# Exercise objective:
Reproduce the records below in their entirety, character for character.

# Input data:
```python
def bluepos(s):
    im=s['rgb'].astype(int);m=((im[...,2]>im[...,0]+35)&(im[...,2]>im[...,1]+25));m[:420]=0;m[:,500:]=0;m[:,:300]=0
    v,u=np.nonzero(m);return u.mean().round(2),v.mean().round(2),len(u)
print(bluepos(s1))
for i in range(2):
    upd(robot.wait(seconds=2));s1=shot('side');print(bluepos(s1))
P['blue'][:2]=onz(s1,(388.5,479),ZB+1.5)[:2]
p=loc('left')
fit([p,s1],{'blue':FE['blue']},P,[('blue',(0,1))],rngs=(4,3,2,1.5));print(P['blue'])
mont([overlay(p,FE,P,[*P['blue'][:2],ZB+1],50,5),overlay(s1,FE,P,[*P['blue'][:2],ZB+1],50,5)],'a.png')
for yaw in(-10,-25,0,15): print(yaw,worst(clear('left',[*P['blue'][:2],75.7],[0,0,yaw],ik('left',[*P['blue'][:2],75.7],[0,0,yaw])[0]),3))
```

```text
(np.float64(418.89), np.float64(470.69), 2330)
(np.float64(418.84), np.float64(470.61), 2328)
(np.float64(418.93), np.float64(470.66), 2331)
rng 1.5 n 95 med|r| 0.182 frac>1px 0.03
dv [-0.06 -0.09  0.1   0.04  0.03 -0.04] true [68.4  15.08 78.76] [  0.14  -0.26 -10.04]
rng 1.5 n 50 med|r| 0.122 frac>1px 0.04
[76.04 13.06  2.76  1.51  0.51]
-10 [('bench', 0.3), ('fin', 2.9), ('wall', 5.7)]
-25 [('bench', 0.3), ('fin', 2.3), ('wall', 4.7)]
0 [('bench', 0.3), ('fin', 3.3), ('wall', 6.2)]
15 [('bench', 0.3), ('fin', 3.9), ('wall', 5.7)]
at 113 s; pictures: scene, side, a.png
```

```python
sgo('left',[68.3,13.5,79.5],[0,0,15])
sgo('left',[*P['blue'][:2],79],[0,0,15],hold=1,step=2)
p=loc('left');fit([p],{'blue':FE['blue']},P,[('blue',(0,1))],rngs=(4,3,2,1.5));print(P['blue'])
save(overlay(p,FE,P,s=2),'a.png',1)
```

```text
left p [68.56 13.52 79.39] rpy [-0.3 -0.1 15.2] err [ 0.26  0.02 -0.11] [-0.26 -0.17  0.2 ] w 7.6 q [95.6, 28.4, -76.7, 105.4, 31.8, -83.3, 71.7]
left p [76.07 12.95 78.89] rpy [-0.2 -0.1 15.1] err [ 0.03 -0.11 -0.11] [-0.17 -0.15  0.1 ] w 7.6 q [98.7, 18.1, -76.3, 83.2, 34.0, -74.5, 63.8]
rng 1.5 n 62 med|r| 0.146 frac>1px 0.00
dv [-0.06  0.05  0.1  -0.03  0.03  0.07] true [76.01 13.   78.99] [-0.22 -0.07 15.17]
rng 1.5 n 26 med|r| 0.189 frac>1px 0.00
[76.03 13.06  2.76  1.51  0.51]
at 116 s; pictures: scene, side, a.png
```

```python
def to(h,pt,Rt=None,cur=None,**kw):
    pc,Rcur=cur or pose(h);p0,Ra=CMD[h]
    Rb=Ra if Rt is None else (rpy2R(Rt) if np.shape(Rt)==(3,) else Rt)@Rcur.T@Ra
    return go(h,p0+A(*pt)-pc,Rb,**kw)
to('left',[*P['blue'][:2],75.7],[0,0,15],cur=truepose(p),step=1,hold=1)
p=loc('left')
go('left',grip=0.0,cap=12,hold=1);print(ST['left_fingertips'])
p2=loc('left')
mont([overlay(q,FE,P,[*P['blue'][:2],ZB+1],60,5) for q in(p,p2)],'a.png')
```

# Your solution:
```python
def bluepos(s):
    im=s['rgb'].astype(int);m=((im[...,2]>im[...,0]+35)&(im[...,2]>im[...,1]+25));m[:420]=0;m[:,500:]=0;m[:,:300]=0
    v,u=np.nonzero(m);return u.mean().round(2),v.mean().round(2),len(u)
print(bluepos(s1))
for i in range(2):
    upd(robot.wait(seconds=2));s1=shot('side');print(bluepos(s1))
P['blue'][:2]=onz(s1,(388.5,479),ZB+1.5)[:2]
p=loc('left')
fit([p,s1],{'blue':FE['blue']},P,[('blue',(0,1))],rngs=(4,3,2,1.5));print(P['blue'])
mont([overlay(p,FE,P,[*P['blue'][:2],ZB+1],50,5),overlay(s1,FE,P,[*P['blue'][:2],ZB+1],50,5)],'a.png')
for yaw in(-10,-25,0,15): print(yaw,worst(clear('left',[*P['blue'][:2],75.7],[0,0,yaw],ik('left',[*P['blue'][:2],75.7],[0,0,yaw])[0]),3))
```

```text
(np.float64(418.89), np.float64(470.69), 2330)
(np.float64(418.84), np.float64(470.61), 2328)
(np.float64(418.93), np.float64(470.66), 2331)
rng 1.5 n 95 med|r| 0.182 frac>1px 0.03
dv [-0.06 -0.09  0.1   0.04  0.03 -0.04] true [68.4  15.08 78.76] [  0.14  -0.26 -10.04]
rng 1.5 n 50 med|r| 0.122 frac>1px 0.04
[76.04 13.06  2.76  1.51  0.51]
-10 [('bench', 0.3), ('fin', 2.9), ('wall', 5.7)]
-25 [('bench', 0.3), ('fin', 2.3), ('wall', 4.7)]
0 [('bench', 0.3), ('fin', 3.3), ('wall', 6.2)]
15 [('bench', 0.3), ('fin', 3.9), ('wall', 5.7)]
at 113 s; pictures: scene, side, a.png
```

```python
sgo('left',[68.3,13.5,79.5],[0,0,15])
sgo('left',[*P['blue'][:2],79],[0,0,15],hold=1,step=2)
p=loc('left');fit([p],{'blue':FE['blue']},P,[('blue',(0,1))],rngs=(4,3,2,1.5));print(P['blue'])
save(overlay(p,FE,P,s=2),'a.png',1)
```

```text
left p [68.56 13.52 79.39] rpy [-0.3 -0.1 15.2] err [ 0.26  0.02 -0.11] [-0.26 -0.17  0.2 ] w 7.6 q [95.6, 28.4, -76.7, 105.4, 31.8, -83.3, 71.7]
left p [76.07 12.95 78.89] rpy [-0.2 -0.1 15.1] err [ 0.03 -0.11 -0.11] [-0.17 -0.15  0.1 ] w 7.6 q [98.7, 18.1, -76.3, 83.2, 34.0, -74.5, 63.8]
rng 1.5 n 62 med|r| 0.146 frac>1px 0.00
dv [-0.06  0.05  0.1  -0.03  0.03  0.07] true [76.01 13.   78.99] [-0.22 -0.07 15.17]
rng 1.5 n 26 med|r| 0.189 frac>1px 0.00
[76.03 13.06  2.76  1.51  0.51]
at 116 s; pictures: scene, side, a.png
```

```python
def to(h,pt,Rt=None,cur=None,**kw):
    pc,Rcur=cur or pose(h);p0,Ra=CMD[h]
    Rb=Ra if Rt is None else (rpy2R(Rt) if np.shape(Rt)==(3,) else Rt)@Rcur.T@Ra
    return go(h,p0+A(*pt)-pc,Rb,**kw)
to('left',[*P['blue'][:2],75.7],[0,0,15],cur=truepose(p),step=1,hold=1)
p=loc('left')
go('left',grip=0.0,cap=12,hold=1);print(ST['left_fingertips'])
p2=loc('left')
mont([overlay(q,FE,P,[*P['blue'][:2],ZB+1],60,5) for q in(p,p2)],'a.png')
```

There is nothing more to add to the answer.